If it helps, think about your experience in other languages. If you're familiar with Java, consider what happens if you write the expression: "hello " + "world" somewhere in your program, and then compile the program. Do you expect the Java compiler to produce bytecode that, when executed, constructs a "hello " string, a "world" string, and the string concatenation between the two? Most would say "No, the compiler should rewrite that to just the "hello world" literal as a part of compilation".
This is preprocessing. When you write macros in Racket, you are teaching Racket more of these preprocessing rules.
Here, let us try the following: we'll add a cat command that knows how to concatenate strings. That is, let's bring that concatenation example to life.
Here's version one:
#lang racket
(define (cat x y)
(string-append x y))
(define msg-head "hello ")
(define msg-tail " world")
(cat msg-head msg-tail)
(cat "hiya " "world")
Now, we know that as a regular function, both uses of cat here reduce eventually down to calls to the string-append function. The compiler isn't smart enough to know how to touch the second use of cat.
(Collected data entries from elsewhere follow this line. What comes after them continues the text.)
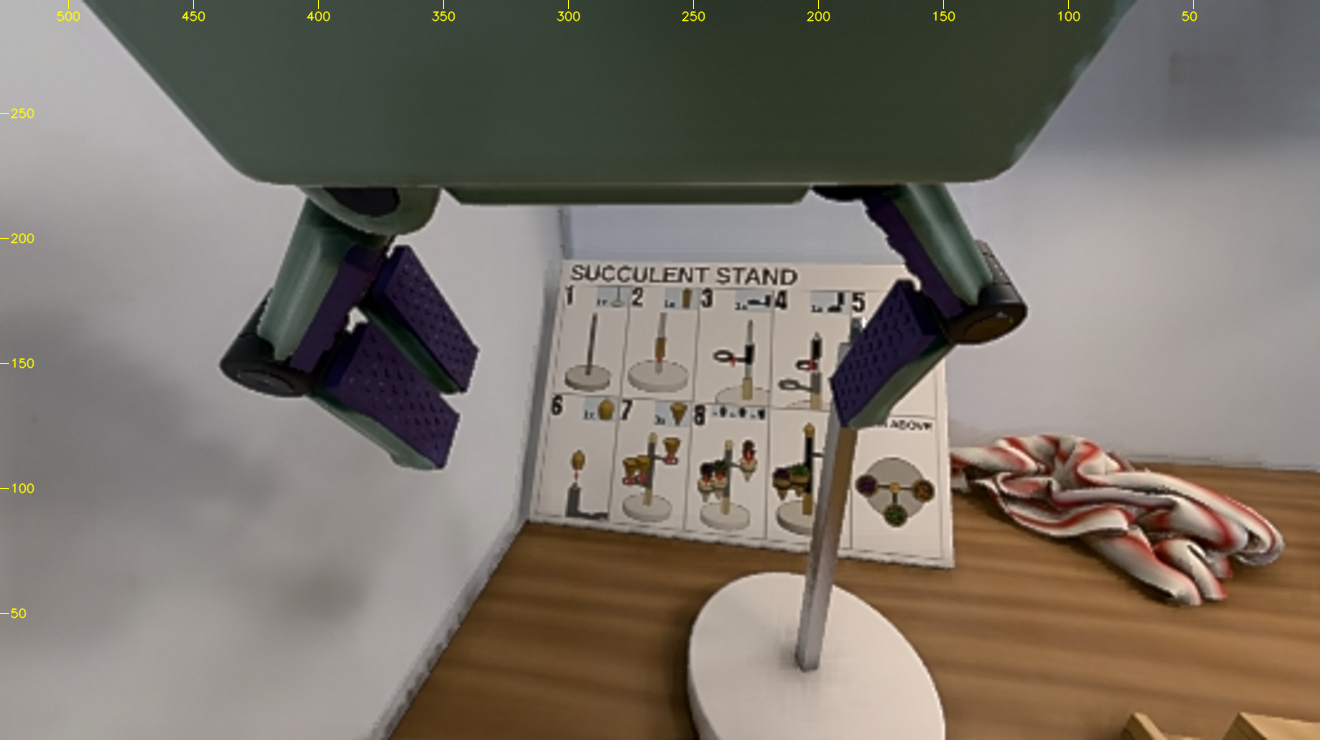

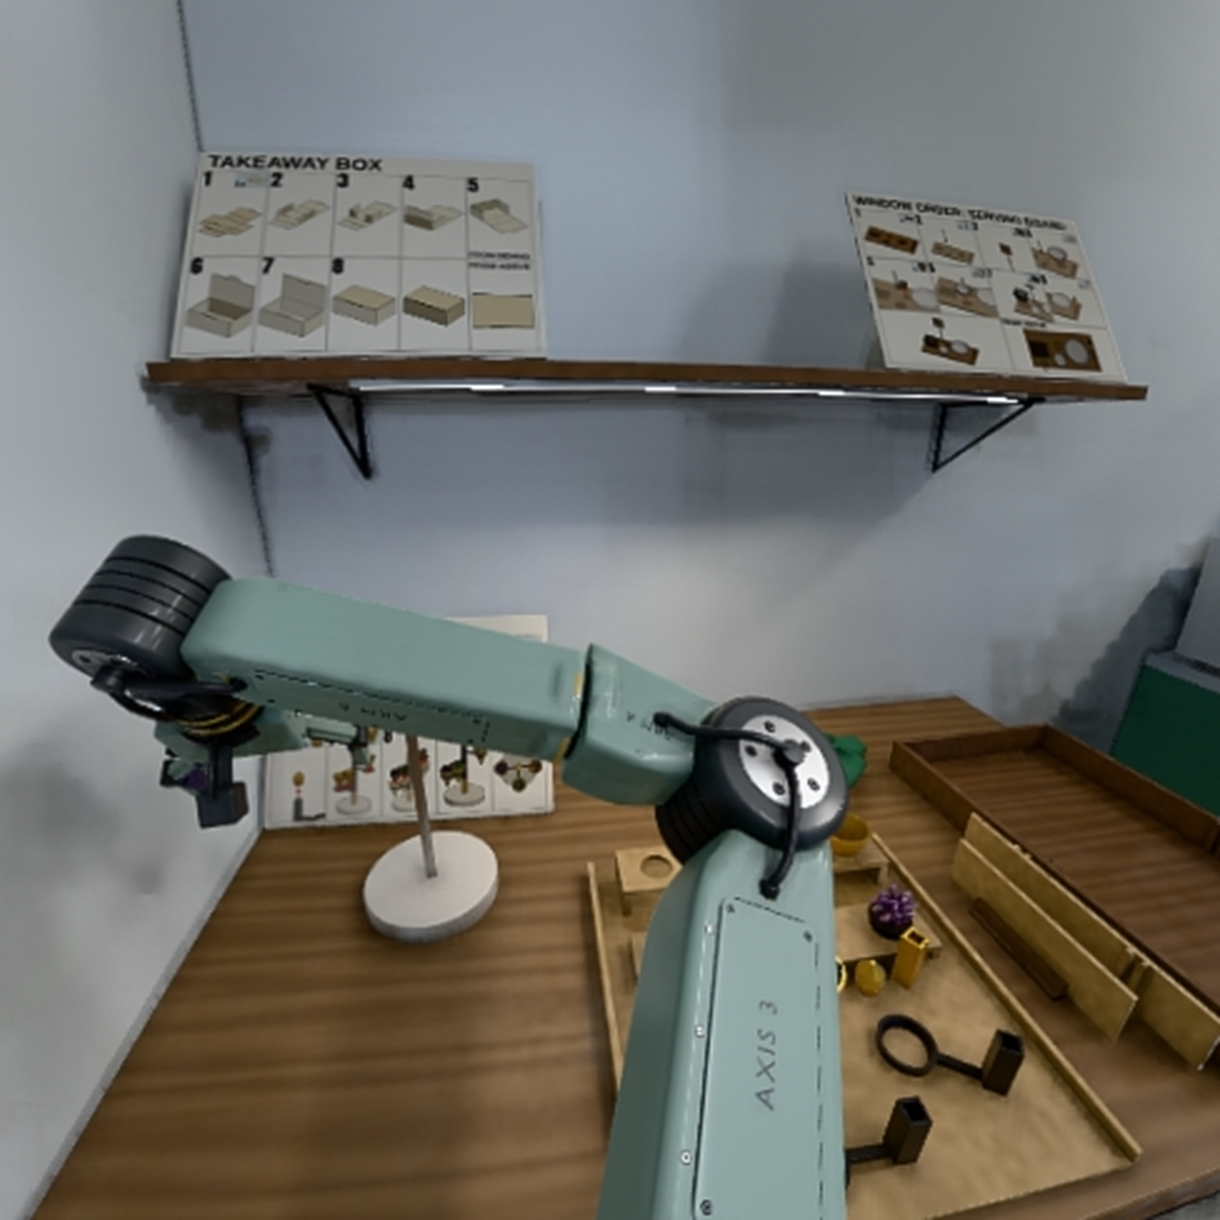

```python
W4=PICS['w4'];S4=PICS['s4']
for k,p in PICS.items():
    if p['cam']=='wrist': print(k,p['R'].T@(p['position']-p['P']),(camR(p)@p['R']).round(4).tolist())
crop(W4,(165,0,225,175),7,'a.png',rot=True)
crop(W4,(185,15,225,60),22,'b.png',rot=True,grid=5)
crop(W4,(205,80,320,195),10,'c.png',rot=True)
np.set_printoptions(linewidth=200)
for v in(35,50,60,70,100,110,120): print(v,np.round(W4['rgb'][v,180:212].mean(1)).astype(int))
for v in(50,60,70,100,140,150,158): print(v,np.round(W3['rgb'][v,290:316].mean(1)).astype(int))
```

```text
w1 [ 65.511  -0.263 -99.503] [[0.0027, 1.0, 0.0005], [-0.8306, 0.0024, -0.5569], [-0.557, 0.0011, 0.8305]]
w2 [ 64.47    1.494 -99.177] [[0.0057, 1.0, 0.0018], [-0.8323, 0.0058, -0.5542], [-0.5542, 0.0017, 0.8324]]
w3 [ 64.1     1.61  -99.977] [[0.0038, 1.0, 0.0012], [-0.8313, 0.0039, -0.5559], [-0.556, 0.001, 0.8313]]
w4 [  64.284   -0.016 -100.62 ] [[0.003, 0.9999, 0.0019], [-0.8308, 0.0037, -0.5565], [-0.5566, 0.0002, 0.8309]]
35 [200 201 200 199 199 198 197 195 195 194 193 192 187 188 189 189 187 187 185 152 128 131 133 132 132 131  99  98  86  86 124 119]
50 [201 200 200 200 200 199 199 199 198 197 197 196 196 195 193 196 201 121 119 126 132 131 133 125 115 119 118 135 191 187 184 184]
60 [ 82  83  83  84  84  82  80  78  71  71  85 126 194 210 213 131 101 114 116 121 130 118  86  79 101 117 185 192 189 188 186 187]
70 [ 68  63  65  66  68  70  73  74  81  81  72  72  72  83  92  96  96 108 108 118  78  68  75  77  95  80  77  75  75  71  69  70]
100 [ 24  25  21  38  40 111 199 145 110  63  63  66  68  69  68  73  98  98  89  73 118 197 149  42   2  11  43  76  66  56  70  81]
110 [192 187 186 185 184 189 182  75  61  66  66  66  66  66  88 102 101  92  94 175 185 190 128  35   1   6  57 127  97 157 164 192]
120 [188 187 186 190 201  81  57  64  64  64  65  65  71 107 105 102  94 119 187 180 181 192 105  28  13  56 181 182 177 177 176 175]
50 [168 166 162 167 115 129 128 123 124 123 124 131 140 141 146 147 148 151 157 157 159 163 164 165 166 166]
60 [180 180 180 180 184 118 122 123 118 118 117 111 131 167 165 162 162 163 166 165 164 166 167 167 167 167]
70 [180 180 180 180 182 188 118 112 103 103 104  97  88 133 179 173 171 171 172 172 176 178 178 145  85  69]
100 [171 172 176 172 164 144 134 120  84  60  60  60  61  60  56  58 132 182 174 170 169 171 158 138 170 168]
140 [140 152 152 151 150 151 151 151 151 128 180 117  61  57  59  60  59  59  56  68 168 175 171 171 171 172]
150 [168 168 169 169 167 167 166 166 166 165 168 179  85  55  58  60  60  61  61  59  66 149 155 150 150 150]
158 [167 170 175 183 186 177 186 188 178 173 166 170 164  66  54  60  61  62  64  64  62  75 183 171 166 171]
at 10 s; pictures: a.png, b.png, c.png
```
But what if we wanted to do the same sort of compiler rewrite rule: if the compiler sees up front that the source code is trying to cat two string literals, why not do that at compile-time, so that the emitted bytecode is better?
Well, let's do that. Version two follows:
#lang racket
(define-syntax (cat stx)
(syntax-case stx ()
[(_ x y)
;; At this point, the following code is being run by the _compiler_.
(cond
;; If in the source code we're transforming, both x and y are
;; strings, we can do the concatenation at _compile time_.
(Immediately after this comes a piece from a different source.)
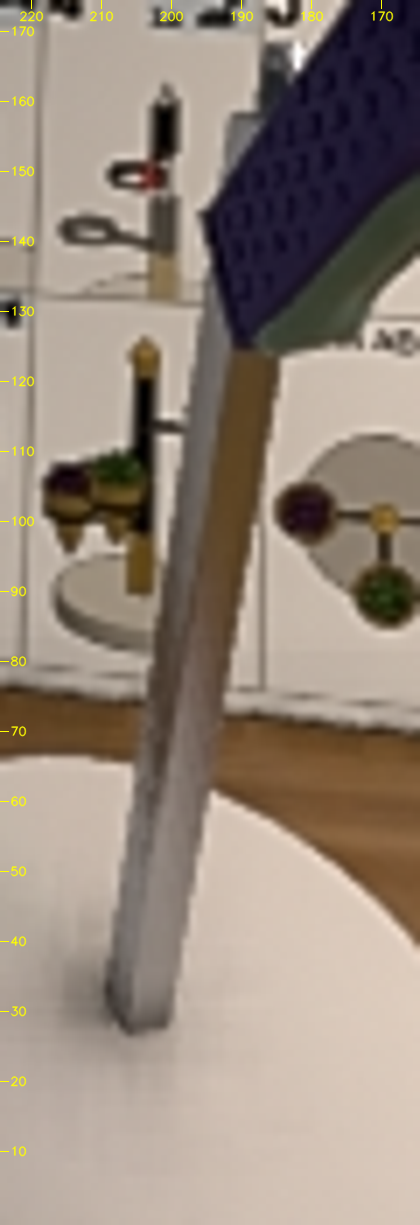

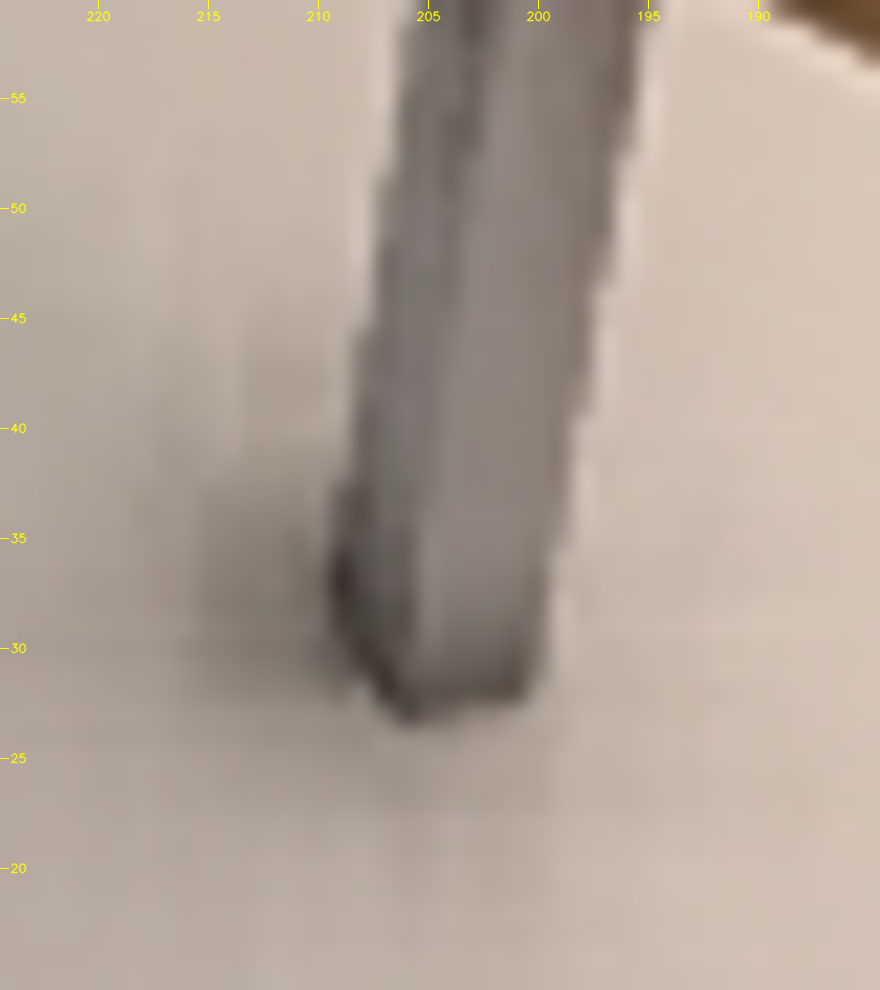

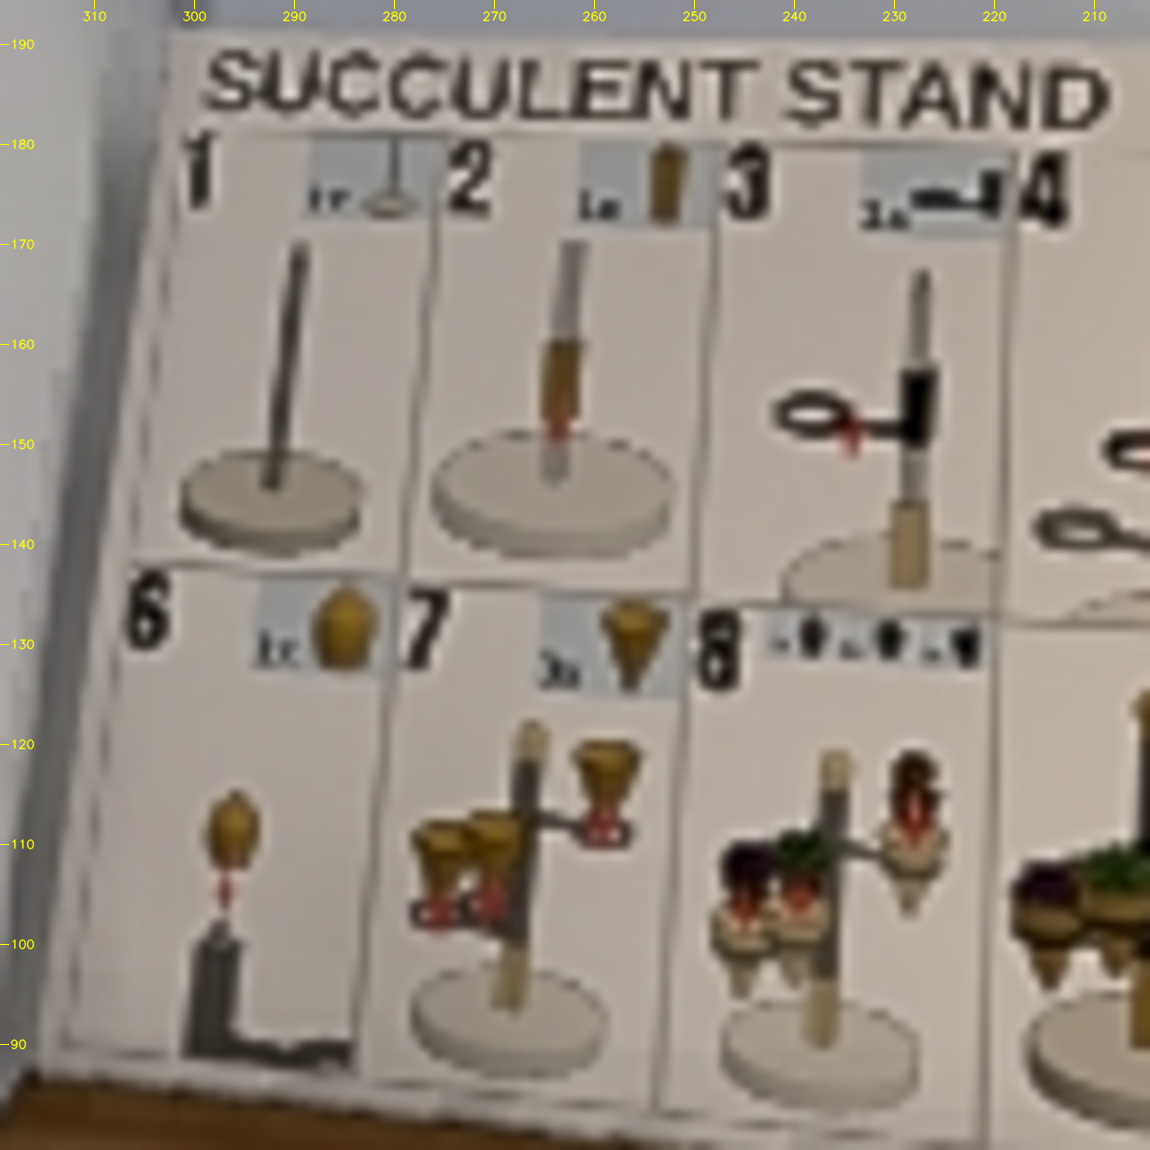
[(and (string? (syntax-e #'x))
(string? (syntax-e #'y)))
(let ([xy
(string-append (syntax-e #'x) (syntax-e #'y))])
;; Once we have this string, we still need to emit it back as the
;; result of the rewrite. We want to produce a piece of _syntax_
;; in place of the original stx.
(datum->syntax stx xy))]
[else
;; Otherwise, we want to produce a piece of syntax that looks like a
;; plain function call to string-append.
(datum->syntax stx (list 'string-append #'x #'y))])]))
(define msg-head "hello ")
(define msg-tail " world")
(cat msg-head msg-tail)
(cat "hiya " "world")
Now the problem with this kind of transformations is one of observation: if we did this right, no one should be able to tell the difference! :P Otherwise, it would be a broken transformation. So to see the difference more easily, press the Macro Stepper button on the DrRacket toolbar: it invokes the compiler, but shows you what transformations happen to your program right before it gets turned into bytecode.